Dec 15, 2011
Sandy Nancino

Green thumbs up: Final preparations for winterizing gardens

Temperatures tumbled over the weekend to their lowest levels this season as the Full Cold Moon appropriately glowed overhead. Also known as the Full Long Nights Moon, this second designation seems especially fitting, offering dual meanings, as the nights seem particularly long this month plus the December full moon spends more time above the horizon opposite a low sun. With the warmest fall season on record and the second warmest month of November, I suppose it was time for a reality check, although temperatures are expected to moderate again during the coming week.

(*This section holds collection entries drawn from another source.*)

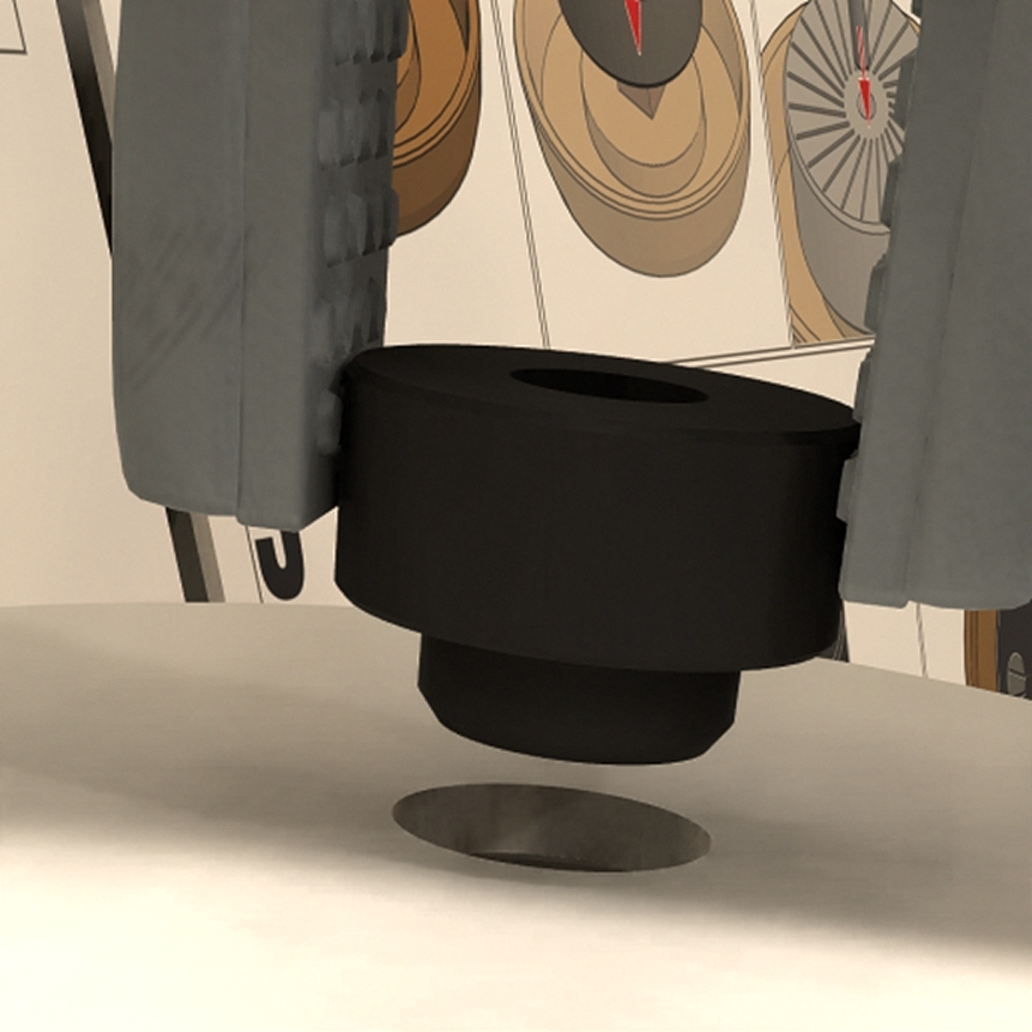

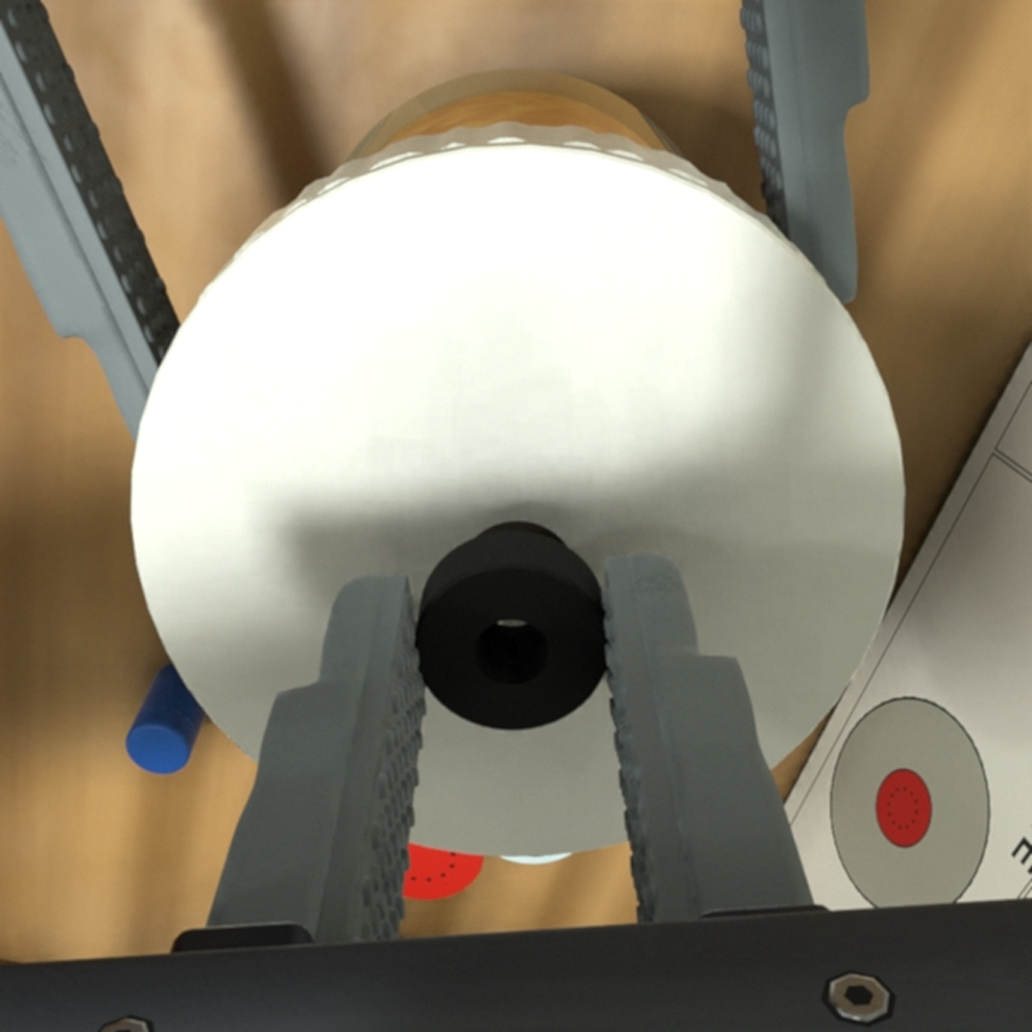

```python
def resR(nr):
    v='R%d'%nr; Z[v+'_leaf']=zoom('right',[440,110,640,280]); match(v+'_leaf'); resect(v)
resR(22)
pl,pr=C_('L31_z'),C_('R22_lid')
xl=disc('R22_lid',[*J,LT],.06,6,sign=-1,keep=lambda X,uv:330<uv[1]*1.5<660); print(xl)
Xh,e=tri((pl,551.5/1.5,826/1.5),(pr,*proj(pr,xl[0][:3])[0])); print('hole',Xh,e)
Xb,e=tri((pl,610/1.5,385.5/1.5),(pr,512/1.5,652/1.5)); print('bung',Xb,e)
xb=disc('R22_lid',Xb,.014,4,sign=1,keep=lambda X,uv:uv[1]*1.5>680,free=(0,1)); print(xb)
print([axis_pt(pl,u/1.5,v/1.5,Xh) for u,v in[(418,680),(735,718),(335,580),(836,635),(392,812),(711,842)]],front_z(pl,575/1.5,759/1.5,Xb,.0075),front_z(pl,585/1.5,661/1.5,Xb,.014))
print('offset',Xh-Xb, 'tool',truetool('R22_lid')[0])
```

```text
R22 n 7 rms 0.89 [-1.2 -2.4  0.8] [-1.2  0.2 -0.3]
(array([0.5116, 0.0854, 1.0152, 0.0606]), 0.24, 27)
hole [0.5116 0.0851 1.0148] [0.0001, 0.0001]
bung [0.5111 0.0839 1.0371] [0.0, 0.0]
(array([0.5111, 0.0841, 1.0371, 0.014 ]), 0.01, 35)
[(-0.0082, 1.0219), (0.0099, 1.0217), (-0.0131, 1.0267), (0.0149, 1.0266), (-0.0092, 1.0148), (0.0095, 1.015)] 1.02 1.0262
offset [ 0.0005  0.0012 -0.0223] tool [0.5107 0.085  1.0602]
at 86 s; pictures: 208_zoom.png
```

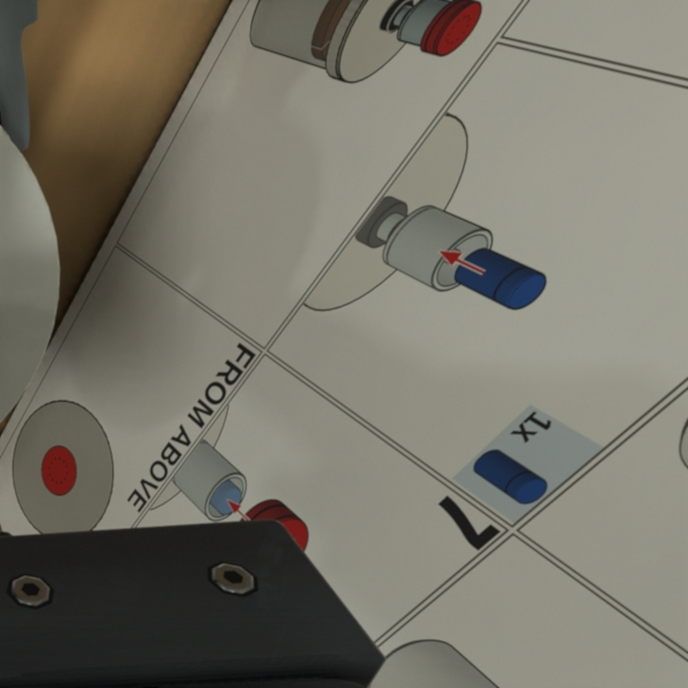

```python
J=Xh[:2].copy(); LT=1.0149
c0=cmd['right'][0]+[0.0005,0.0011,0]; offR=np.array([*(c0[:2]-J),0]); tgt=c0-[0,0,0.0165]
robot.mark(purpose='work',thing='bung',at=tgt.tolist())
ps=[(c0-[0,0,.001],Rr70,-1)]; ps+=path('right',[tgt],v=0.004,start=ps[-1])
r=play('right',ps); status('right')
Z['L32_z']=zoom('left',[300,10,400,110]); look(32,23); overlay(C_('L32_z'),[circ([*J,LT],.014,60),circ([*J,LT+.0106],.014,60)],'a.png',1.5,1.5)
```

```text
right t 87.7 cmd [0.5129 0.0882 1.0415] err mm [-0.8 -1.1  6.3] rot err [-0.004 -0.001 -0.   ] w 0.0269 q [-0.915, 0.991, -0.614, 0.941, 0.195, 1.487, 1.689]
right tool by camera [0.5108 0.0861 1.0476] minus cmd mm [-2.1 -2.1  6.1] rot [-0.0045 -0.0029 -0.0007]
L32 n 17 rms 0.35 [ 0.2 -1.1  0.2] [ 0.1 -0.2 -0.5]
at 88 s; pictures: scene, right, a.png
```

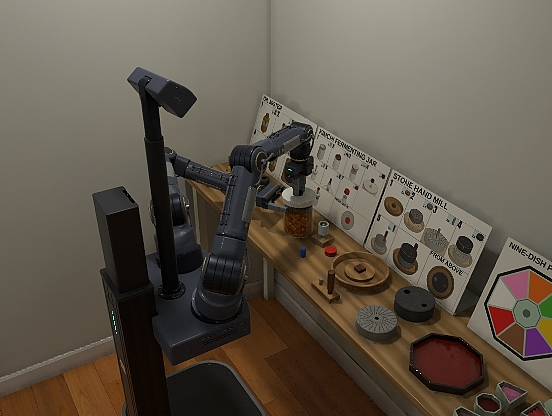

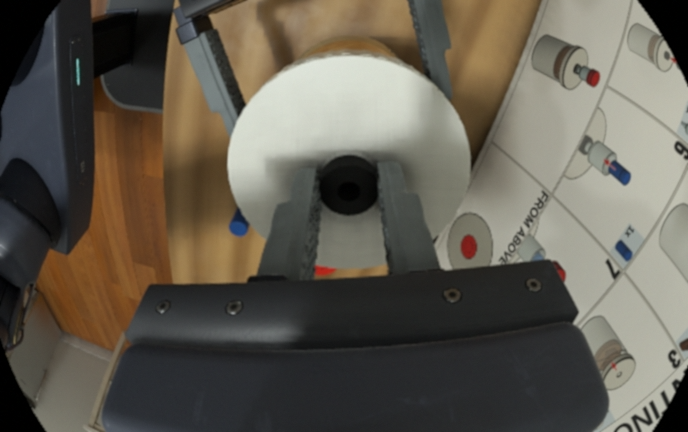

As much as I welcome a return to above average temperatures, these fluctuations pose a serious hazard to shallow-rooted plants and late season transplants. Alternate freezing and thawing of the soil often cause these plants to heave out of the ground which may prove fatal if roots become desiccated or exposed to extended cold. Survey your gardens during the warmth of the day throughout the winter and firmly press plants that may have lifted out of the soil back into the earth. I keep a bag of bark mulch in my garage during the winter to surround the crown of uprooted plants, which provides additional protection. Applications of winter mulches are still on hold until the ground freezes solid.

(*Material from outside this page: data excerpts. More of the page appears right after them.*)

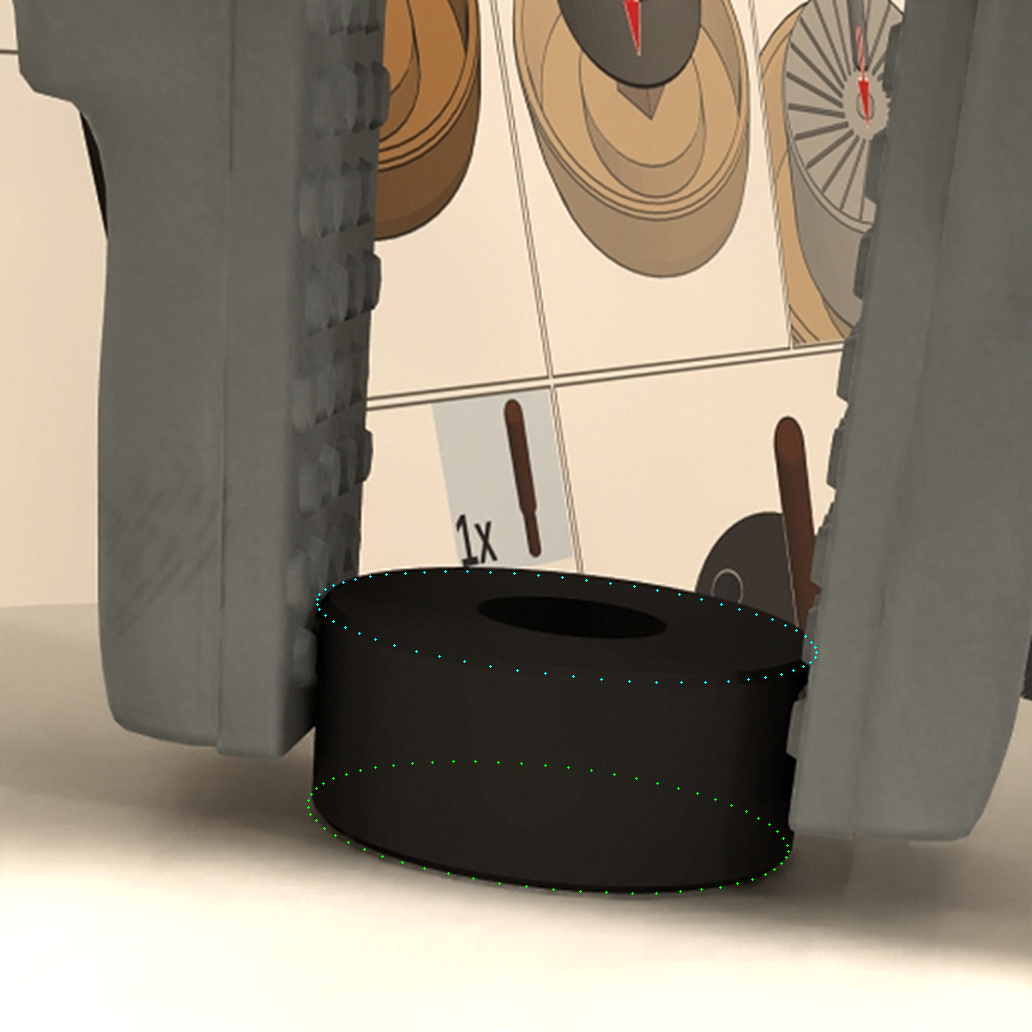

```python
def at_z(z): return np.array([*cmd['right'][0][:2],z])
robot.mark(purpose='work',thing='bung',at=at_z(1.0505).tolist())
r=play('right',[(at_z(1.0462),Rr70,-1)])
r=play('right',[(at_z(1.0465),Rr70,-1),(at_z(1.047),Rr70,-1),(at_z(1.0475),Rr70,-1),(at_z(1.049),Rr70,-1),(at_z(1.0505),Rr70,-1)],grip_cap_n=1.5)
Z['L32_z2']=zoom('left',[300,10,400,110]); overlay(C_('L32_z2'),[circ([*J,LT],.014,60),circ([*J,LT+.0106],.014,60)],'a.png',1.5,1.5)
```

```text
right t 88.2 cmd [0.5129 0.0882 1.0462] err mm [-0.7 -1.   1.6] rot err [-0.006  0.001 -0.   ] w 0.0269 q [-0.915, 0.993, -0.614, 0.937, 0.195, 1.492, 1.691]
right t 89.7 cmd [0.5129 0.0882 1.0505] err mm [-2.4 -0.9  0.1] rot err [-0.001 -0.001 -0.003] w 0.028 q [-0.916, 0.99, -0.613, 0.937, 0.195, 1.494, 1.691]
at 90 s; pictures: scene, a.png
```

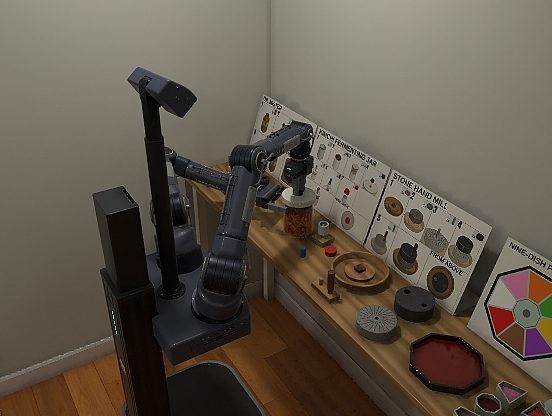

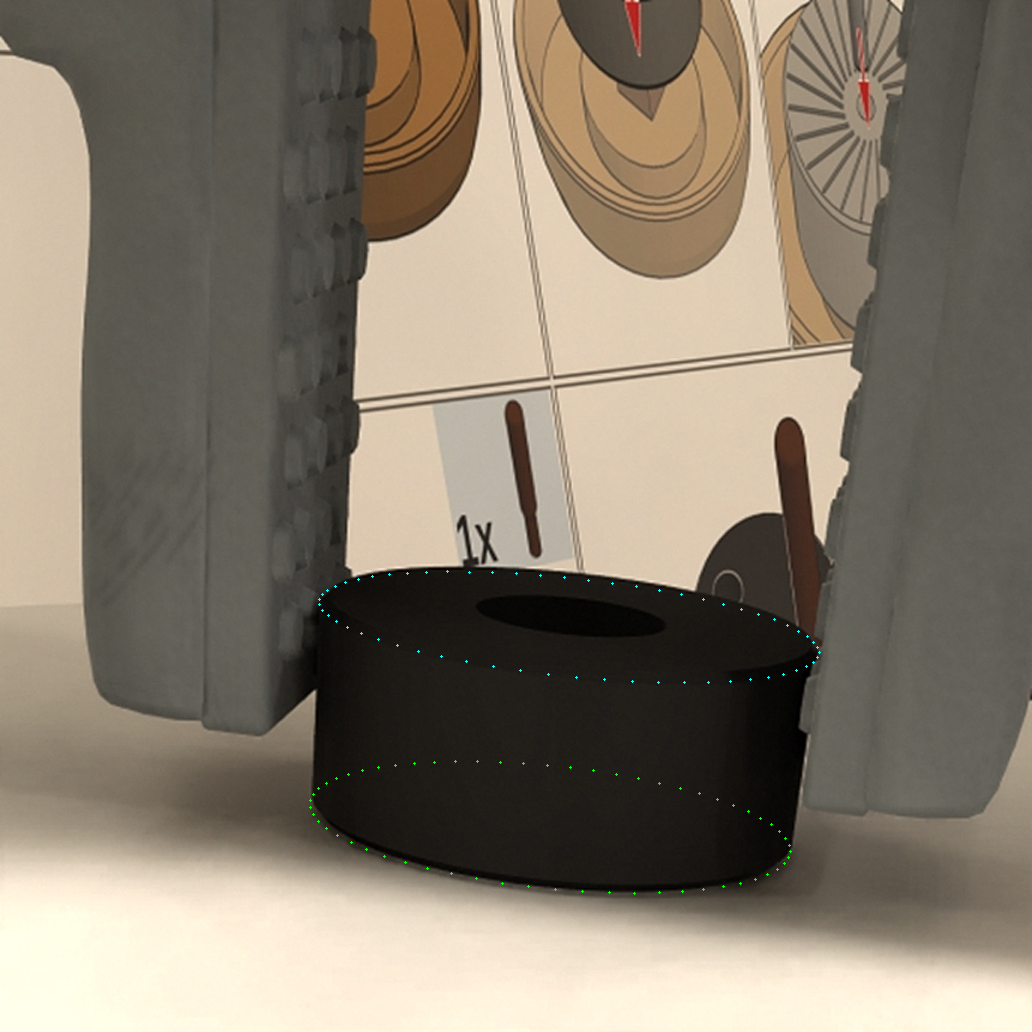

Warm days followed by evenings below freezing can also adversely affect young or thin-barked trees, particularly those located in open areas or in southwesterly facing exposures. During the warmth of the day, the trunk of the tree, both its bark and inner core, expand in response to the heat of the sun. When the temperature drops dramatically at night, the thin outer bark rapidly shrinks, while the dense inner core cools down more slowly causing the bark to split and peel. The bark of a tree is analogous to our own skin. If the outer layer is damaged, the vital inner trunk becomes susceptible to infestations by insects and diseases. The use of tree wraps during the winter months can greatly reduce this damage. Local nurseries usually stock these protective wraps that breathe and expand as temperatures fluctuate in addition to protecting the trunks from destructive rodents near their bases. Keep grass short around tree trunks and remove leaves and debris until the ground freezes; be sure to remove this protection each spring.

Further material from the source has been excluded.